Other dangers are that sovereign wealth funds are prone to cronyism and corruption. Former Malaysian prime minister Najib Razak in 2020 went to jail for his role in the misappropriation of US$4.5 billion from that country’s sovereign wealth fund. As for performance, most sovereign wealth funds prove to be duds.
Trump is changing the foundation of US capitalism and exerting personal control while testing legal and other constraints on presidential power. Does anyone think the US government is so adept at its traditional roles that it should control more US wealth? Or that Trump is the best person to oversee state-run capitalism?
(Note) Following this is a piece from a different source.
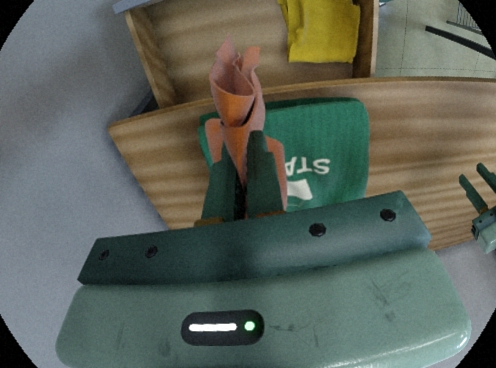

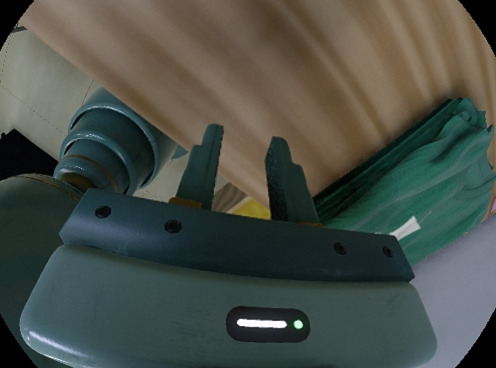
Governments, to be clear, have a role to play in the private sector; to build infrastructure, ensure fair competition and protect consumers, to name some. Washington has long intervened in the private sector, to mixed results. In 1932 and 1933, the Reconstruction Finance Corporation served as the Federal Reserve’s emergency lending arm and later bought shares in agricultural, bank and railroad companies. During the global financial crisis, Barack Obama rescued automakers and banks. But they were emergencies, while other instances of government intervention are usually due to market failures. In many ways, Trump’s incursions into the private sector are minor and the country’s comparative economic advantages are intact. But the shift clashes with US traditions and carries risks.
No matter. Expect more of Trump’s visible hand and the resultant uncreative destruction.